Give tilde approximations for the following quantities:

a. N + 1

b. 1 + 1/N

c. (1 + 1/N )(1 + 2/N)

d. 2N³ + 15N² + N

e. lg(2N)/lg N

f. lg(N² + 1) / lg(N)

g. N¹⁰⁰/ 2^N

Please give explanations for your answers.

Solution

Tilde approximations. We use tilde approximations, where we throw away low-order terms that complicate formulas. We write ~ f(N) to represent any function that when divided by f(N) approaches 1 as N grows.

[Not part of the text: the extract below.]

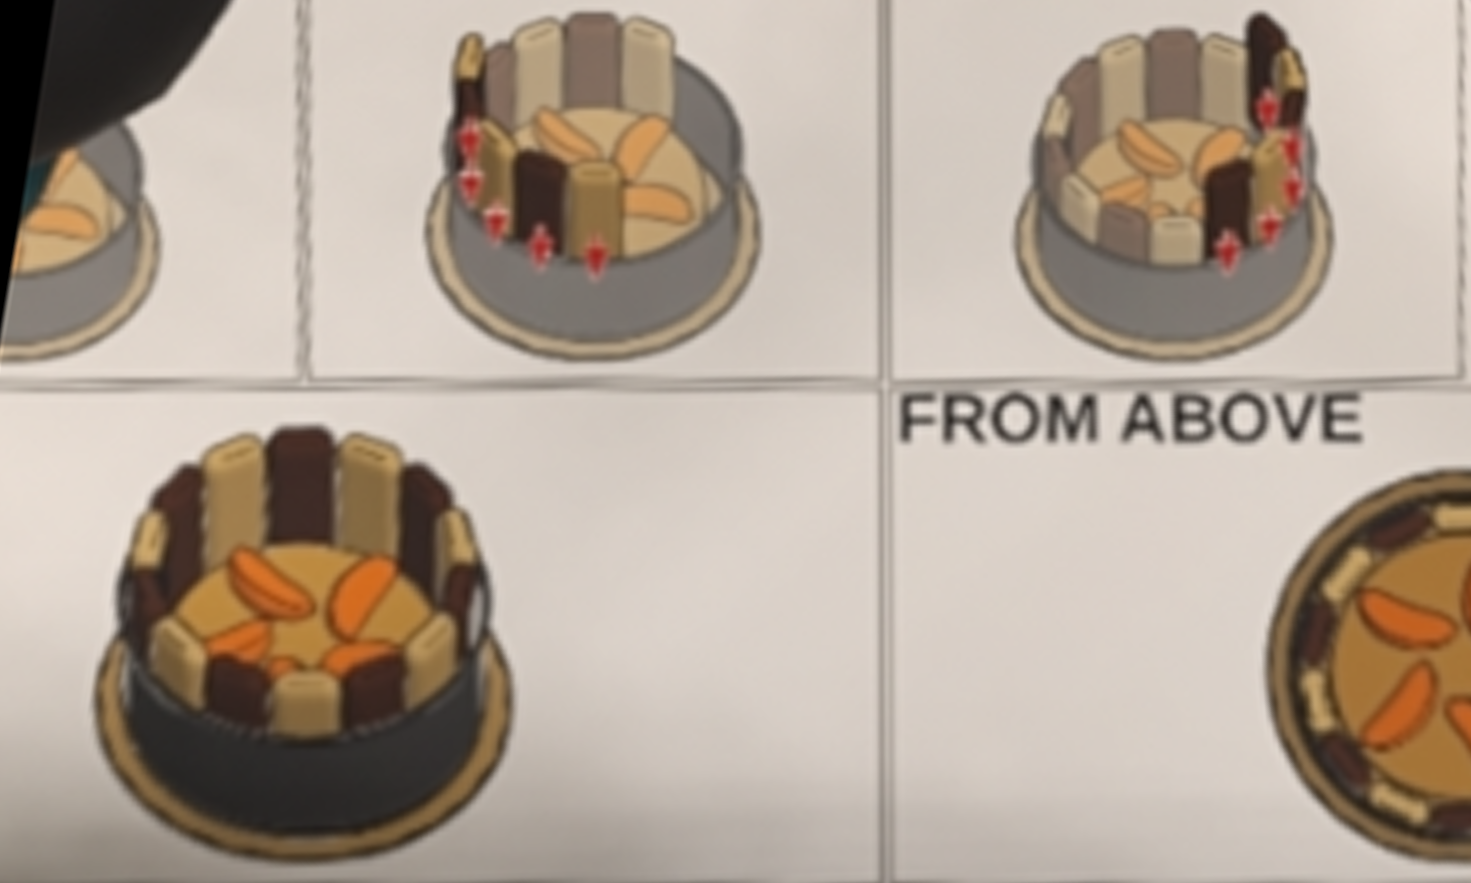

We write g(N) ~ f(N) to indicate that g(N) / f(N) approaches 1 as N grows.

a. N + 1
   Tild approximations = N (N > 1)

b. 1 + 1/N
   Tild approximations = 1 (1 > 1/N)

c. (1 + 1/N )(1 + 2/N)
   = 1 + 2/N + 1/N + 2/N^2

   Tild approximations = 1 (because 1 > (2/N, 1/N, 2/N^2))

d. 2N^3 + 15N^2 + N
   Tild approximations = 2N^3 (because 2N^3 > 15N^2, N)

e. lg(2N)/lg N
   = (lg2 + lgN)/lgN (lg(xy) = lgx + lgy)
   = lg2 + 1

   Tild approximations = 1 (1 > lg2)

f. lg(N^2 + 1) / lg(N)

   Tild approximations = lg(N^2 + 1) / lg(N)

g. N^100/ 2^N
   Tild approximations = N^100/ 2^N